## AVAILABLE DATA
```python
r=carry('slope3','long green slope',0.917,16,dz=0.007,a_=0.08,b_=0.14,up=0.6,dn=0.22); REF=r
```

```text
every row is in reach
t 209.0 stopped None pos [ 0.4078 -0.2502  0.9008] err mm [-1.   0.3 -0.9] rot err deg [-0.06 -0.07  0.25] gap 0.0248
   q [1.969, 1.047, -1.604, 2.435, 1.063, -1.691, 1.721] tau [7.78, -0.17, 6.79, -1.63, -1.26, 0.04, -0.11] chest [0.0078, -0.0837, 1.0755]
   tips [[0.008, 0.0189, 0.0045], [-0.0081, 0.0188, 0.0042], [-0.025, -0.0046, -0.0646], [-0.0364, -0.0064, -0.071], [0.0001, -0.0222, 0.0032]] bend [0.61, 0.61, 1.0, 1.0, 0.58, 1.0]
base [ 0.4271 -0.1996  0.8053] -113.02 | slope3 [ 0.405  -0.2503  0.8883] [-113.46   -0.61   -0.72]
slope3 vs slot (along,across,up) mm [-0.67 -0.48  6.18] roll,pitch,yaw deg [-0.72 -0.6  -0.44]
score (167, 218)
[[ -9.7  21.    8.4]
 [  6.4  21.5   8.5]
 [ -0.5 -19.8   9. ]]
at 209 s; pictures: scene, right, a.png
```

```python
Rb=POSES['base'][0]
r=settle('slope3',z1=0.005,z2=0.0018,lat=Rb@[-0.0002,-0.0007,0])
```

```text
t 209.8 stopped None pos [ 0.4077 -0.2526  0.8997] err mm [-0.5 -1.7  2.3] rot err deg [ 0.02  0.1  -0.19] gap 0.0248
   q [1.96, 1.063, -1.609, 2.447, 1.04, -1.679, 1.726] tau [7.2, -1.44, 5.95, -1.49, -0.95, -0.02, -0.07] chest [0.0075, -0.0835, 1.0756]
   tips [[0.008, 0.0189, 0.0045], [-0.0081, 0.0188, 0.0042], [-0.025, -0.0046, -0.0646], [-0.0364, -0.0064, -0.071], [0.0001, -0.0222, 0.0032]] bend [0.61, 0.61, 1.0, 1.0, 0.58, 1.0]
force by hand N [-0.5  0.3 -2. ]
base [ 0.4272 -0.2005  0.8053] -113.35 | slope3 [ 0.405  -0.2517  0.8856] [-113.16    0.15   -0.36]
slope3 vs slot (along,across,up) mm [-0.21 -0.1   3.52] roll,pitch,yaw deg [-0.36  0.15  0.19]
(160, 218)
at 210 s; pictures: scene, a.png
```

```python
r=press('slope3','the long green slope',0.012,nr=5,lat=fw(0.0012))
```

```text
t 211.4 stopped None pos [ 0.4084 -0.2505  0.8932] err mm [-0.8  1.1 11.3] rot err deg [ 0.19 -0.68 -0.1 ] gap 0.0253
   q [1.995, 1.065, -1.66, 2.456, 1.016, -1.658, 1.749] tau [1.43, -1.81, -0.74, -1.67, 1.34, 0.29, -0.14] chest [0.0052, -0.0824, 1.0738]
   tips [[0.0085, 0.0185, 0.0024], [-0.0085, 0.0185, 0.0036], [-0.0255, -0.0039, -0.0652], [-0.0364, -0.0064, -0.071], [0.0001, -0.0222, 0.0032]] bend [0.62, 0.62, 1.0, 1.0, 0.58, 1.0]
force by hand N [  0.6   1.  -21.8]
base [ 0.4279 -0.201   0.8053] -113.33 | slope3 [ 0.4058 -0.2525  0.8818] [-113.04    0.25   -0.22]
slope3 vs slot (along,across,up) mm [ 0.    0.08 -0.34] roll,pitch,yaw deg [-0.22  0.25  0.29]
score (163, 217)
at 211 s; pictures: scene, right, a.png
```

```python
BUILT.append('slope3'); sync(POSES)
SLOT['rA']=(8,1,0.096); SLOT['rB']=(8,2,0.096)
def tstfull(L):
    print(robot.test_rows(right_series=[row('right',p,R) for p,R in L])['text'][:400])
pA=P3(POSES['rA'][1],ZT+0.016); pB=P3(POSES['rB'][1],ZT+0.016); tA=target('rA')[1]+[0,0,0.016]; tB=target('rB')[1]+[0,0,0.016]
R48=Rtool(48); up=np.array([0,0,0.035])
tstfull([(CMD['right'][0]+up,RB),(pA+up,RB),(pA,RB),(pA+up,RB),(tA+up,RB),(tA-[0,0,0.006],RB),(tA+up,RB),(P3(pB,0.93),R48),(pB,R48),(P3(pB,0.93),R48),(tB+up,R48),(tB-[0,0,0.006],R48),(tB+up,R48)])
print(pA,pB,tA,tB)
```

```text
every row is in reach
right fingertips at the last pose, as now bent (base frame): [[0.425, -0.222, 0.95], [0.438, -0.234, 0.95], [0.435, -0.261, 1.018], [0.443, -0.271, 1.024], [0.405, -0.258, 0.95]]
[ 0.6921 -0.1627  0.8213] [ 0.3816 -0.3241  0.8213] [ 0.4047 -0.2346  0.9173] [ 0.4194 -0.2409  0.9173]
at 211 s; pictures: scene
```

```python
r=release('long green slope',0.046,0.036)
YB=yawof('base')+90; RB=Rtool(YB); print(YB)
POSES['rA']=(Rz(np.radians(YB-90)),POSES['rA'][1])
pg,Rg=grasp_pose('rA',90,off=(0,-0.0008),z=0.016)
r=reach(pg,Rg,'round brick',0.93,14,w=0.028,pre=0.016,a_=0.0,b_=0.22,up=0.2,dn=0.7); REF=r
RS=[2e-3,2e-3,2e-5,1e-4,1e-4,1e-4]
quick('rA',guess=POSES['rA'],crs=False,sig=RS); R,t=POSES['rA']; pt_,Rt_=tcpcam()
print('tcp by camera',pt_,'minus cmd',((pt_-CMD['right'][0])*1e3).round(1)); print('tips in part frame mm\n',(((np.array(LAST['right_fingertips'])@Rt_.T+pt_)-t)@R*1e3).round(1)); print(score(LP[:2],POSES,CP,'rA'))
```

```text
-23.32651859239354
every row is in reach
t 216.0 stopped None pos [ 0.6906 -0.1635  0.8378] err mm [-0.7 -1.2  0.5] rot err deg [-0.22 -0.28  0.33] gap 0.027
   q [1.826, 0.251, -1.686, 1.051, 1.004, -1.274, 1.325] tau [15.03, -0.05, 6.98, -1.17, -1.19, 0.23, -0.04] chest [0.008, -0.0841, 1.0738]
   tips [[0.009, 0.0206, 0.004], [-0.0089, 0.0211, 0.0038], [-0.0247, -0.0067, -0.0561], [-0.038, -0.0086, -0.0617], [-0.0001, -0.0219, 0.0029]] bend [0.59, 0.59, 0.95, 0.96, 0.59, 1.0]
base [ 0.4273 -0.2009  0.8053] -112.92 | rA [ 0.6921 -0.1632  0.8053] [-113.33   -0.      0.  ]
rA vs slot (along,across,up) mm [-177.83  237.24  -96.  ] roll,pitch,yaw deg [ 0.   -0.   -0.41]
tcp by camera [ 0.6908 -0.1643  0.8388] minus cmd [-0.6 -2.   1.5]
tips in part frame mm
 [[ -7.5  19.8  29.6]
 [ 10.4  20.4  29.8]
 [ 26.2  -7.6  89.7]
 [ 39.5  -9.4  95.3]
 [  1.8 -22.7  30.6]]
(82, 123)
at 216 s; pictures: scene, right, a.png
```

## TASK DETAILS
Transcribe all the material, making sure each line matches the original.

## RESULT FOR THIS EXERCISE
```python
r=carry('slope3','long green slope',0.917,16,dz=0.007,a_=0.08,b_=0.14,up=0.6,dn=0.22); REF=r
```

```text
every row is in reach
t 209.0 stopped None pos [ 0.4078 -0.2502  0.9008] err mm [-1.   0.3 -0.9] rot err deg [-0.06 -0.07  0.25] gap 0.0248
   q [1.969, 1.047, -1.604, 2.435, 1.063, -1.691, 1.721] tau [7.78, -0.17, 6.79, -1.63, -1.26, 0.04, -0.11] chest [0.0078, -0.0837, 1.0755]
   tips [[0.008, 0.0189, 0.0045], [-0.0081, 0.0188, 0.0042], [-0.025, -0.0046, -0.0646], [-0.0364, -0.0064, -0.071], [0.0001, -0.0222, 0.0032]] bend [0.61, 0.61, 1.0, 1.0, 0.58, 1.0]
base [ 0.4271 -0.1996  0.8053] -113.02 | slope3 [ 0.405  -0.2503  0.8883] [-113.46   -0.61   -0.72]
slope3 vs slot (along,across,up) mm [-0.67 -0.48  6.18] roll,pitch,yaw deg [-0.72 -0.6  -0.44]
score (167, 218)
[[ -9.7  21.    8.4]
 [  6.4  21.5   8.5]
 [ -0.5 -19.8   9. ]]
at 209 s; pictures: scene, right, a.png
```

```python
Rb=POSES['base'][0]
r=settle('slope3',z1=0.005,z2=0.0018,lat=Rb@[-0.0002,-0.0007,0])
```

```text
t 209.8 stopped None pos [ 0.4077 -0.2526  0.8997] err mm [-0.5 -1.7  2.3] rot err deg [ 0.02  0.1  -0.19] gap 0.0248
   q [1.96, 1.063, -1.609, 2.447, 1.04, -1.679, 1.726] tau [7.2, -1.44, 5.95, -1.49, -0.95, -0.02, -0.07] chest [0.0075, -0.0835, 1.0756]
   tips [[0.008, 0.0189, 0.0045], [-0.0081, 0.0188, 0.0042], [-0.025, -0.0046, -0.0646], [-0.0364, -0.0064, -0.071], [0.0001, -0.0222, 0.0032]] bend [0.61, 0.61, 1.0, 1.0, 0.58, 1.0]
force by hand N [-0.5  0.3 -2. ]
base [ 0.4272 -0.2005  0.8053] -113.35 | slope3 [ 0.405  -0.2517  0.8856] [-113.16    0.15   -0.36]
slope3 vs slot (along,across,up) mm [-0.21 -0.1   3.52] roll,pitch,yaw deg [-0.36  0.15  0.19]
(160, 218)
at 210 s; pictures: scene, a.png
```

```python
r=press('slope3','the long green slope',0.012,nr=5,lat=fw(0.0012))
```

```text
t 211.4 stopped None pos [ 0.4084 -0.2505  0.8932] err mm [-0.8  1.1 11.3] rot err deg [ 0.19 -0.68 -0.1 ] gap 0.0253
   q [1.995, 1.065, -1.66, 2.456, 1.016, -1.658, 1.749] tau [1.43, -1.81, -0.74, -1.67, 1.34, 0.29, -0.14] chest [0.0052, -0.0824, 1.0738]
   tips [[0.0085, 0.0185, 0.0024], [-0.0085, 0.0185, 0.0036], [-0.0255, -0.0039, -0.0652], [-0.0364, -0.0064, -0.071], [0.0001, -0.0222, 0.0032]] bend [0.62, 0.62, 1.0, 1.0, 0.58, 1.0]
force by hand N [  0.6   1.  -21.8]
base [ 0.4279 -0.201   0.8053] -113.33 | slope3 [ 0.4058 -0.2525  0.8818] [-113.04    0.25   -0.22]
slope3 vs slot (along,across,up) mm [ 0.    0.08 -0.34] roll,pitch,yaw deg [-0.22  0.25  0.29]
score (163, 217)
at 211 s; pictures: scene, right, a.png
```

```python
BUILT.append('slope3'); sync(POSES)
SLOT['rA']=(8,1,0.096); SLOT['rB']=(8,2,0.096)
def tstfull(L):
    print(robot.test_rows(right_series=[row('right',p,R) for p,R in L])['text'][:400])
pA=P3(POSES['rA'][1],ZT+0.016); pB=P3(POSES['rB'][1],ZT+0.016); tA=target('rA')[1]+[0,0,0.016]; tB=target('rB')[1]+[0,0,0.016]
R48=Rtool(48); up=np.array([0,0,0.035])
tstfull([(CMD['right'][0]+up,RB),(pA+up,RB),(pA,RB),(pA+up,RB),(tA+up,RB),(tA-[0,0,0.006],RB),(tA+up,RB),(P3(pB,0.93),R48),(pB,R48),(P3(pB,0.93),R48),(tB+up,R48),(tB-[0,0,0.006],R48),(tB+up,R48)])
print(pA,pB,tA,tB)
```

```text
every row is in reach
right fingertips at the last pose, as now bent (base frame): [[0.425, -0.222, 0.95], [0.438, -0.234, 0.95], [0.435, -0.261, 1.018], [0.443, -0.271, 1.024], [0.405, -0.258, 0.95]]
[ 0.6921 -0.1627  0.8213] [ 0.3816 -0.3241  0.8213] [ 0.4047 -0.2346  0.9173] [ 0.4194 -0.2409  0.9173]
at 211 s; pictures: scene
```

```python
r=release('long green slope',0.046,0.036)
YB=yawof('base')+90; RB=Rtool(YB); print(YB)
POSES['rA']=(Rz(np.radians(YB-90)),POSES['rA'][1])
pg,Rg=grasp_pose('rA',90,off=(0,-0.0008),z=0.016)
r=reach(pg,Rg,'round brick',0.93,14,w=0.028,pre=0.016,a_=0.0,b_=0.22,up=0.2,dn=0.7); REF=r
RS=[2e-3,2e-3,2e-5,1e-4,1e-4,1e-4]
quick('rA',guess=POSES['rA'],crs=False,sig=RS); R,t=POSES['rA']; pt_,Rt_=tcpcam()
print('tcp by camera',pt_,'minus cmd',((pt_-CMD['right'][0])*1e3).round(1)); print('tips in part frame mm\n',(((np.array(LAST['right_fingertips'])@Rt_.T+pt_)-t)@R*1e3).round(1)); print(score(LP[:2],POSES,CP,'rA'))
```

```text
-23.32651859239354
every row is in reach
t 216.0 stopped None pos [ 0.6906 -0.1635  0.8378] err mm [-0.7 -1.2  0.5] rot err deg [-0.22 -0.28  0.33] gap 0.027
   q [1.826, 0.251, -1.686, 1.051, 1.004, -1.274, 1.325] tau [15.03, -0.05, 6.98, -1.17, -1.19, 0.23, -0.04] chest [0.008, -0.0841, 1.0738]
   tips [[0.009, 0.0206, 0.004], [-0.0089, 0.0211, 0.0038], [-0.0247, -0.0067, -0.0561], [-0.038, -0.0086, -0.0617], [-0.0001, -0.0219, 0.0029]] bend [0.59, 0.59, 0.95, 0.96, 0.59, 1.0]
base [ 0.4273 -0.2009  0.8053] -112.92 | rA [ 0.6921 -0.1632  0.8053] [-113.33   -0.      0.  ]
rA vs slot (along,across,up) mm [-177.83  237.24  -96.  ] roll,pitch,yaw deg [ 0.   -0.   -0.41]
tcp by camera [ 0.6908 -0.1643  0.8388] minus cmd [-0.6 -2.   1.5]
tips in part frame mm
 [[ -7.5  19.8  29.6]
 [ 10.4  20.4  29.8]
 [ 26.2  -7.6  89.7]
 [ 39.5  -9.4  95.3]
 [  1.8 -22.7  30.6]]
(82, 123)
at 216 s; pictures: scene, right, a.png
```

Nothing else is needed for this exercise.